Erling Platou

Personal information
- Born: August 30, 1896 Cooperstown, North Dakota, U.S.
- Died: June 17, 1958 (aged 61) Cook County, Minnesota, U.S.
- Listed height: 5 ft 11 in (1.80 m)
- Listed weight: 155 lb (70 kg)

Career information
- High school: Valley City (Valley City, North Dakota)
- College: Minnesota (1914–1916, 1918–1920)
- Position: Guard

Career highlights
- Helms Player of the Year (1919); Helms All-American (1919);

= Erling Platou =

American basketball player and pediatrician (1896–1958)

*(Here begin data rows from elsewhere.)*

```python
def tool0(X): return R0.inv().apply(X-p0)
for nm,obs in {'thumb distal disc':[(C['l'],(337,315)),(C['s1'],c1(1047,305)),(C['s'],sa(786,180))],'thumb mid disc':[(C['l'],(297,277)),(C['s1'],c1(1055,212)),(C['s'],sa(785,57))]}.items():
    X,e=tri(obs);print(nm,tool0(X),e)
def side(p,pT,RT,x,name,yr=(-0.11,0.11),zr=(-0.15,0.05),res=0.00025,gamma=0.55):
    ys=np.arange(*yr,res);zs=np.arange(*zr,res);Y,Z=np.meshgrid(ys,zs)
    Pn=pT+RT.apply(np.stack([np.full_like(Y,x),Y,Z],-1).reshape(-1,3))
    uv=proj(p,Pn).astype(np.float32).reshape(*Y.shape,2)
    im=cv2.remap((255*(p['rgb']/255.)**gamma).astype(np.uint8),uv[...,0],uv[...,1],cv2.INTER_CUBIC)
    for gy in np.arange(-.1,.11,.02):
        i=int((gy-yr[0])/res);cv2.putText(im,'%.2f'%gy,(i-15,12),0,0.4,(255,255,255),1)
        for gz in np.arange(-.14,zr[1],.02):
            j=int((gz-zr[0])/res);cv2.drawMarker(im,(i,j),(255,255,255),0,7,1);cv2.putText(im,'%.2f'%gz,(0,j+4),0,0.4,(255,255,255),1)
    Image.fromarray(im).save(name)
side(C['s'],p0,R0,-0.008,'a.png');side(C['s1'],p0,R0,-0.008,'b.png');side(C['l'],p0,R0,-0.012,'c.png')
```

Erling Stoud Platou (August 30, 1896 – June 17, 1958) was an American standout college basketball player at the University of Minnesota and, later, a pediatrician at the University of Minnesota Medical Center.

As a guard on the basketball team, Platou led the 1918–19 Golden Gophers to an undefeated season (13–0 overall, 10–0 conference) by averaging a then-remarkable 11.6 points per game. In the early days of basketball, such a scoring average was unheard of, and it was his prowess that earned him the Helms Foundation National Player of the Year honor that season as a junior. The Helms Foundation also awarded Minnesota a retroactive national championship years later for the 1918–19 season.

Platou's basketball career was disrupted due to World War I. He played on the team in 1914–15 and 1915–16, but then the war temporarily ceased all intercollegiate sports at Minnesota. They resumed play in 1918–19, and Platou finished his career in 1919–20 before graduating that spring.